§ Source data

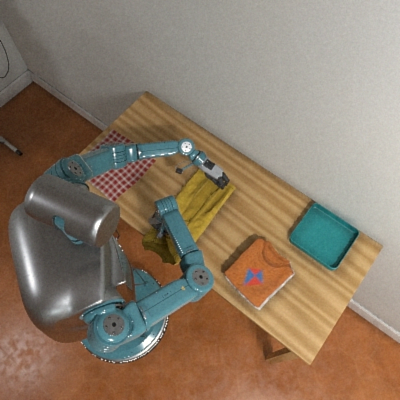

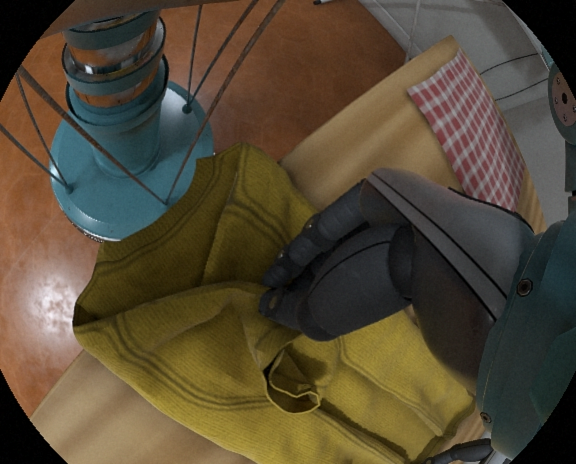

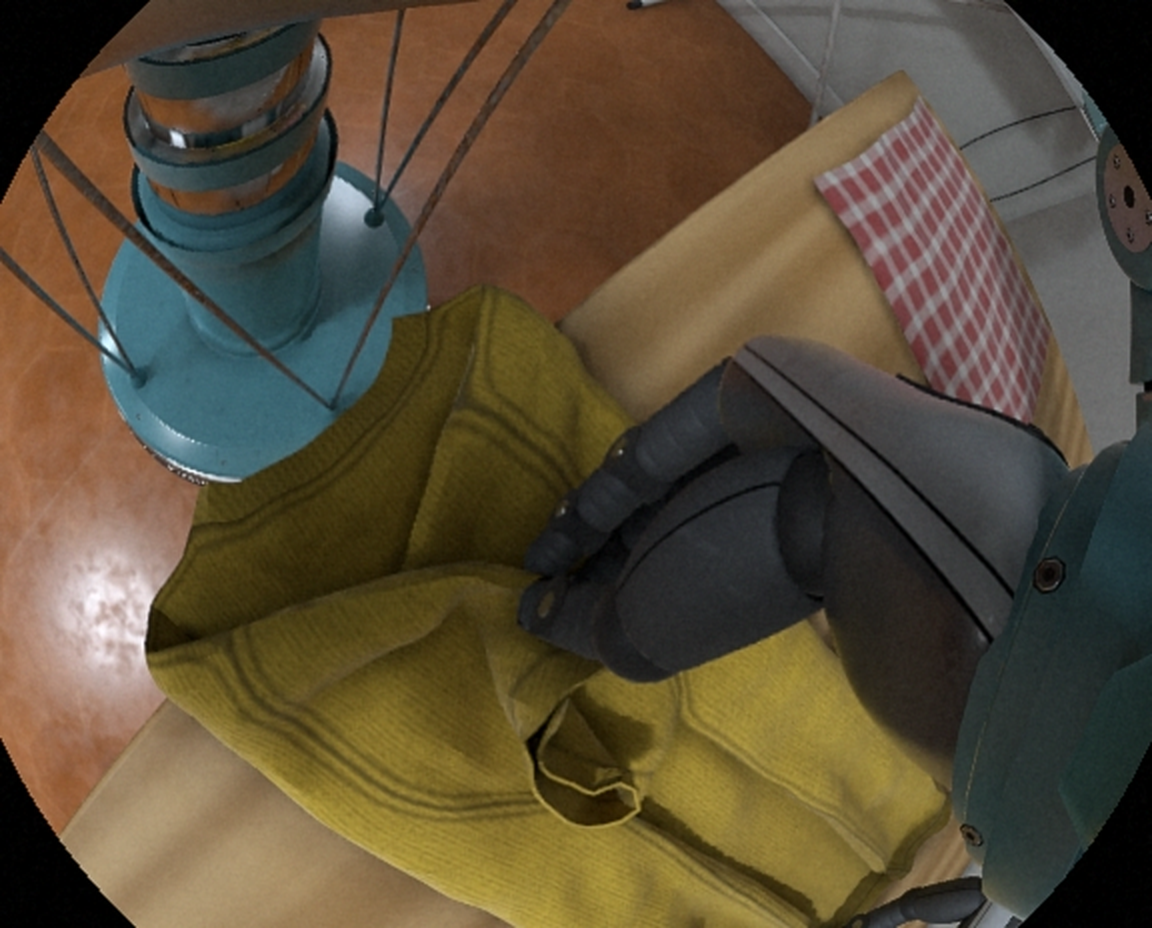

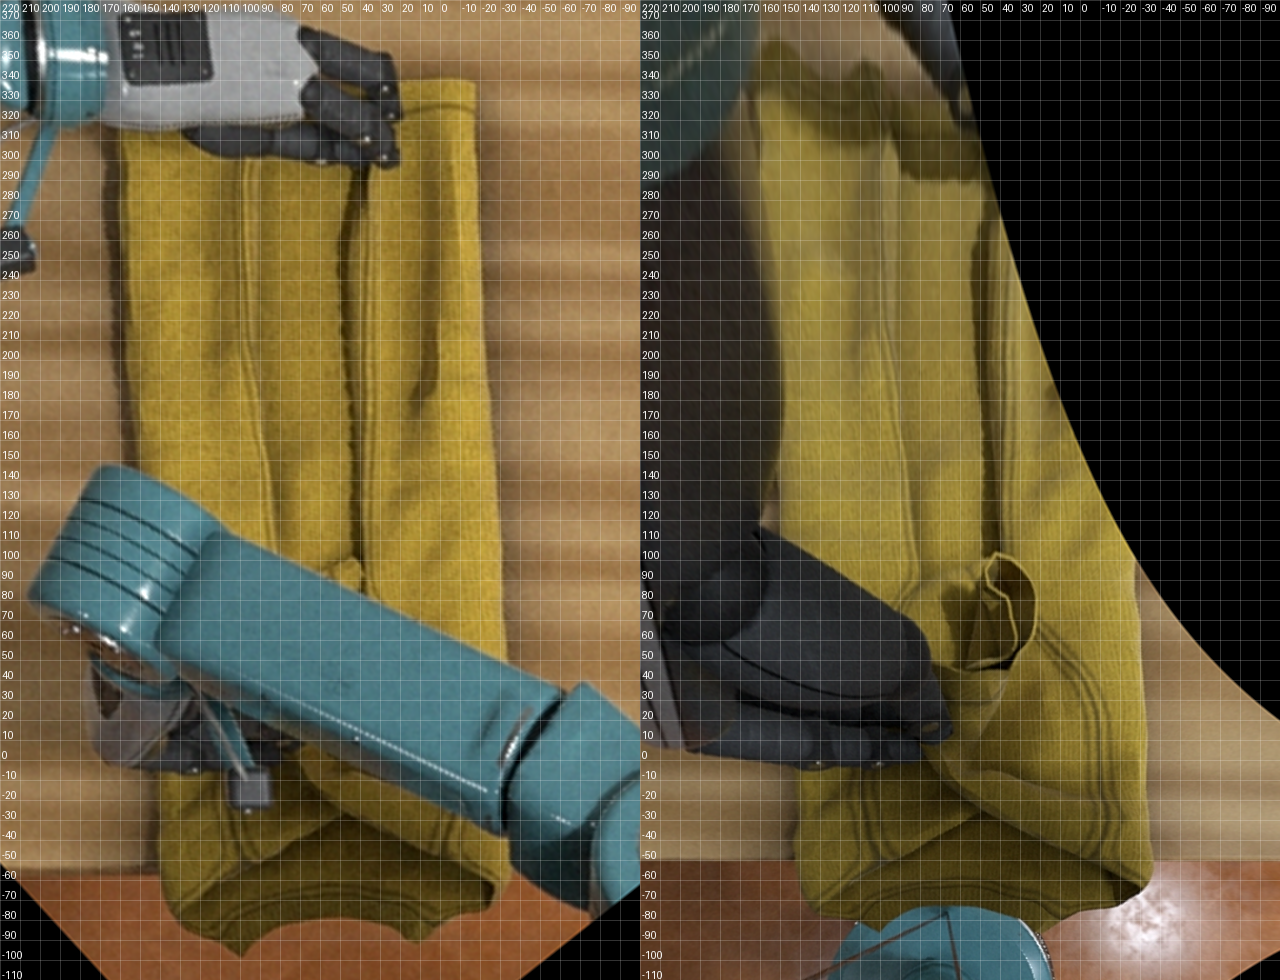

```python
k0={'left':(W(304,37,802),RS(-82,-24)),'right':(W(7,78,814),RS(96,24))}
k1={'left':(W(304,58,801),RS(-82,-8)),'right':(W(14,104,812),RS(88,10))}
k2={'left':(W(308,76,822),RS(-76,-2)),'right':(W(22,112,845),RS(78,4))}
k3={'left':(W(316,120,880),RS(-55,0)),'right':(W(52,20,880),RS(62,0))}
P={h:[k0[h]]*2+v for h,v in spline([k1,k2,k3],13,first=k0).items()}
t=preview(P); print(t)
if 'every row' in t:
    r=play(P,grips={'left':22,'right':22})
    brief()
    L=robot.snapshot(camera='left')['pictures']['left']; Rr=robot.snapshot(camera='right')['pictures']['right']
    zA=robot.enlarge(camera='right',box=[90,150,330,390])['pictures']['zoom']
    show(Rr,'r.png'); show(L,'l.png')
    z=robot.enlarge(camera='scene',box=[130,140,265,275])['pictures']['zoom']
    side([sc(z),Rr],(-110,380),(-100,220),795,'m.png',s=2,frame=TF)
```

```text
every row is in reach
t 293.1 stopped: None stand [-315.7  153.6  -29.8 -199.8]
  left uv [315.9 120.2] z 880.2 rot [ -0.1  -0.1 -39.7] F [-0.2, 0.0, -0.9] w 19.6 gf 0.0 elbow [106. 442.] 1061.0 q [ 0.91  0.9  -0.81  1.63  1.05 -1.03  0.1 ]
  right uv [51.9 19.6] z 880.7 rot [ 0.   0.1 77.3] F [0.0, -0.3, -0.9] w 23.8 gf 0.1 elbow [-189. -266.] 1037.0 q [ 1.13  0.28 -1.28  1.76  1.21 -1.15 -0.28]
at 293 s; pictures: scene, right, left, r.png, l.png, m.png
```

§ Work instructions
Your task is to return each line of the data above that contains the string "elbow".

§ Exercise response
  left uv [315.9 120.2] z 880.2 rot [ -0.1  -0.1 -39.7] F [-0.2, 0.0, -0.9] w 19.6 gf 0.0 elbow [106. 442.] 1061.0 q [ 0.91  0.9  -0.81  1.63  1.05 -1.03  0.1 ]
  right uv [51.9 19.6] z 880.7 rot [ 0.   0.1 77.3] F [0.0, -0.3, -0.9] w 23.8 gf 0.1 elbow [-189. -266.] 1037.0 q [ 1.13  0.28 -1.28  1.76  1.21 -1.15 -0.28]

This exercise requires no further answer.